Жуткая, отравленная поэзия… Отметим, что — это проглядел даже сверхглазастый на такие вещи Набоков — один из символов зла в романе — беспрестанно с самого начала всюду расхаживающая, шипящая и сверкающая зелеными глазами кошка Крука (в «Домби» уже был похожий на кошку злодей Каркер): удивительно, но этих пушистых олицетворений уюта Диккенс, воспевший уют, похоже, не любил. За сцену самовозгорания его все бранили (хотя он до последнего отстаивал правдоподобие этого эпизода, ссылаясь на доктора Элайотсона), и даже друзьям не понравилась книга, недобрая, местами чересчур символистская и фантасмагоричная, местами слишком реалистическая и потому тяжелая для привыкшей к уютной «диккенсовщине» публики; Форстер писал, что «стал очевидным недостаток свежести у нашего гения». Между тем читается «Холодный дом» легко, сюжет его ясен, герои (за исключением нескольких чудищ) человечны, и, безусловно, это один из пяти-шести лучших романов Диккенса; читать обязательно, мы именно поэтому ничего, по сути, не сказали о сюжете и героях романа, чтобы не испортить вам праздник, но только с него не начинать…
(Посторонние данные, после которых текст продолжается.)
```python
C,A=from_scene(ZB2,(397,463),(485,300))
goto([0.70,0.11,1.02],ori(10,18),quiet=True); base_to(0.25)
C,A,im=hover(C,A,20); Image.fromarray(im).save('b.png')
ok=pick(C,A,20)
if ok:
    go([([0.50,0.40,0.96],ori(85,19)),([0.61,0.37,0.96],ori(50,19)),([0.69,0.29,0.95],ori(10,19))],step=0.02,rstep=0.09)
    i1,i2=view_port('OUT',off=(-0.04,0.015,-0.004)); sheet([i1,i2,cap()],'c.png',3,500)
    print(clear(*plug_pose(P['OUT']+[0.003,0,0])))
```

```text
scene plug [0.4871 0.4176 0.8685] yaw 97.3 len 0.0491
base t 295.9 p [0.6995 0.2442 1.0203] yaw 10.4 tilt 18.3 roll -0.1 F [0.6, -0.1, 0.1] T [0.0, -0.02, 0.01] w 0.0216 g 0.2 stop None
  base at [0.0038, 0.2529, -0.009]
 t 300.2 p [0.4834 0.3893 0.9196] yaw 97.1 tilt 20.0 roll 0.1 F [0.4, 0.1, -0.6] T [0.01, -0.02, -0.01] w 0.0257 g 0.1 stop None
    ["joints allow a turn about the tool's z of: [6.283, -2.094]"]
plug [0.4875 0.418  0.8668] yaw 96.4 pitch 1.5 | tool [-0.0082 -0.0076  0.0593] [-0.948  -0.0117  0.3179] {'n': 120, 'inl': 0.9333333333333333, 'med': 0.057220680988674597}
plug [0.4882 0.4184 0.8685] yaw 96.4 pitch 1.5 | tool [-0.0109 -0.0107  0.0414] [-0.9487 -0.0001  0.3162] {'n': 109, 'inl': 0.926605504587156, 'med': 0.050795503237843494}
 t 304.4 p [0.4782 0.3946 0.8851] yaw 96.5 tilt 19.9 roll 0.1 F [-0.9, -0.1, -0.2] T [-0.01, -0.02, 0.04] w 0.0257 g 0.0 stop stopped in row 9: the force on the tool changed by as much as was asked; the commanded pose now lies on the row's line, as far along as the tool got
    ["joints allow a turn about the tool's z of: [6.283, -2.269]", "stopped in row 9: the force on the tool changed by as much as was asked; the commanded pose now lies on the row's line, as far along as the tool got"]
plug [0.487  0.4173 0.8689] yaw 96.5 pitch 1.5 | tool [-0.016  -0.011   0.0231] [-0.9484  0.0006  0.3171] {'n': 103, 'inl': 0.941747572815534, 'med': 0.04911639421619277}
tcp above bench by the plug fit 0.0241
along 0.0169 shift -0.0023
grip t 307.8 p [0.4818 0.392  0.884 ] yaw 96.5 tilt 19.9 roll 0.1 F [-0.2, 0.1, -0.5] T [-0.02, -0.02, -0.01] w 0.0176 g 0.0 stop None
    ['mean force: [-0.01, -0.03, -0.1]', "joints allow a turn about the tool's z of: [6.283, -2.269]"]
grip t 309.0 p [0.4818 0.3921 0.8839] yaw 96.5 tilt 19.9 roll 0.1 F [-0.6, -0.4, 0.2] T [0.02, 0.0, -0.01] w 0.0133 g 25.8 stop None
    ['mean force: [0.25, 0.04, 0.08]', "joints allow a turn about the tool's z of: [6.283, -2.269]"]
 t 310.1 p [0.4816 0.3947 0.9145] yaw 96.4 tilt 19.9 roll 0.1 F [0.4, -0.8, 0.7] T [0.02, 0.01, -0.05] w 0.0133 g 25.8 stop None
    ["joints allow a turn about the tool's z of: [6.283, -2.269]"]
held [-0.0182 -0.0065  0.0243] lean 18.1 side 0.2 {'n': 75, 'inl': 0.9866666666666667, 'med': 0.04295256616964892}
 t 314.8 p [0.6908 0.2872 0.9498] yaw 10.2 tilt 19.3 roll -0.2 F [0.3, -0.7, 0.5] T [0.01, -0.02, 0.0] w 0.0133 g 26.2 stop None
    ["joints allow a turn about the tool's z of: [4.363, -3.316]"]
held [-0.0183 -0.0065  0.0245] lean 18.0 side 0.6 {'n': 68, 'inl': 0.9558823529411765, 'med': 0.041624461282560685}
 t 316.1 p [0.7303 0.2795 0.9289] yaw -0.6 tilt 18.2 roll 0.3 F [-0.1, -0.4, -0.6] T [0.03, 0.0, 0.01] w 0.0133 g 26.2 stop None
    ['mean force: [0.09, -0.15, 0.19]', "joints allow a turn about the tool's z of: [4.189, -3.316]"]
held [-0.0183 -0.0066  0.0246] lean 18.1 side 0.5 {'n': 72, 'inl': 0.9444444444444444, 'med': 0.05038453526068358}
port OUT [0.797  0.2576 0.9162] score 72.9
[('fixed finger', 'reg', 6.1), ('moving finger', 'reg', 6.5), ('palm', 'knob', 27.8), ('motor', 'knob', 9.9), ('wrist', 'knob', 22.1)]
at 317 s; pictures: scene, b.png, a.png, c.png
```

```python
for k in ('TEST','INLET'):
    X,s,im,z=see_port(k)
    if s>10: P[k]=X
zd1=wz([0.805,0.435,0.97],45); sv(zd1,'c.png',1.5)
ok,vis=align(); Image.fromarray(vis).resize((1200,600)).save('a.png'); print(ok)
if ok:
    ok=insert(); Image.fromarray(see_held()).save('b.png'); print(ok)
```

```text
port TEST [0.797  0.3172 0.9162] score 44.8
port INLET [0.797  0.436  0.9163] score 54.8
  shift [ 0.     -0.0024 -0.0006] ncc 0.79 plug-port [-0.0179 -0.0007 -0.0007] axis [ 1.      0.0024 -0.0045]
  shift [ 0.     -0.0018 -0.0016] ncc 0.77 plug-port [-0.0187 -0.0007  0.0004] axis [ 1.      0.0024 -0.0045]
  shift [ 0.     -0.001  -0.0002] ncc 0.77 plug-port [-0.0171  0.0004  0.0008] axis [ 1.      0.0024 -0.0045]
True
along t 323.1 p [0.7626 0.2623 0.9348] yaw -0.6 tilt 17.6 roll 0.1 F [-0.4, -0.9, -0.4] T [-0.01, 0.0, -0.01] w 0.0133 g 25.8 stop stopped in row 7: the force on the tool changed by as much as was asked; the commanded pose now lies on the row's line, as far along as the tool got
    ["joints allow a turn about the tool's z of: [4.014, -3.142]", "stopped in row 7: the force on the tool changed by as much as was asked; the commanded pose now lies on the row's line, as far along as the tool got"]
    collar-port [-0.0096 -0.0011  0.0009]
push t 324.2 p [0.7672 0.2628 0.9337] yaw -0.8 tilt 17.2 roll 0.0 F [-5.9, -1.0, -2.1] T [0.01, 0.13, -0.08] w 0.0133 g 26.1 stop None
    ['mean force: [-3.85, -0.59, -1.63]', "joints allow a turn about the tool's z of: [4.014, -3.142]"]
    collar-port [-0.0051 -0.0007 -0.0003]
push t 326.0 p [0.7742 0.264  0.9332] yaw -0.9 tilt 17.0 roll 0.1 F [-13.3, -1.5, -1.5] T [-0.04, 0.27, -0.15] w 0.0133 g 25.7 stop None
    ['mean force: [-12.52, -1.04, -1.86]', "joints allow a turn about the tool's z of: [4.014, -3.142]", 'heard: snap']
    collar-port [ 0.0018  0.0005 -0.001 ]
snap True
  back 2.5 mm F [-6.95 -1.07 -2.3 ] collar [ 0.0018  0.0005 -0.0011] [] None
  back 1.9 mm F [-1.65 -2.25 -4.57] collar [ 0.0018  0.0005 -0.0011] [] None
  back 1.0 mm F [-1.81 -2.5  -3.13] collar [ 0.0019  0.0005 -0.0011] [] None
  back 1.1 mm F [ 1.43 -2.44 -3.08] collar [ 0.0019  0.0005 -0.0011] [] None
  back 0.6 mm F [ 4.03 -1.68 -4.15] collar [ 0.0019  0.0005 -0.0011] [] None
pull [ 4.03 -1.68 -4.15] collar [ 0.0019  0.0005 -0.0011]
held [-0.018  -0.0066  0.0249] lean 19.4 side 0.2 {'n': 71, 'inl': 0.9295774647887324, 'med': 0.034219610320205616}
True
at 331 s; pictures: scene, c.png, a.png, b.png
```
Управившись с романом, Диккенс поехал отдохнуть в Италию и Францию, перед самым отбытием опубликовав в «Домашнем чтении» статью о домашнем насилии (считалось, что избивать жену нормально); женщин не взял, спутниками его были Коллинз и Эгг. Много лет он не знал такой холостяцкой свободы, был счастлив и за три месяца путешествия не написал ничего, кроме двух статей в «Домашнее чтение». В очередной раз побывав в Венеции, вновь возмутился почтением, которое положено испытывать к памятникам старины, какой бы недоброй та ни была, и писал Форстеру: «Заранее укоряя вас в глухоте и черствости, ваш путеводитель, до краев напичканный вздором, побуждает вас восторгаться предметами, в которых нет ни грана воображения, природы, соразмеренности, закономерности — ровным счетом ничего. Вы покорно слушаетесь путеводителя и тому же учите сына. Тот завещает эту мудрость своему сыну — и так далее, и на добрые три четверти мир становится богаче надувательством и страданиями».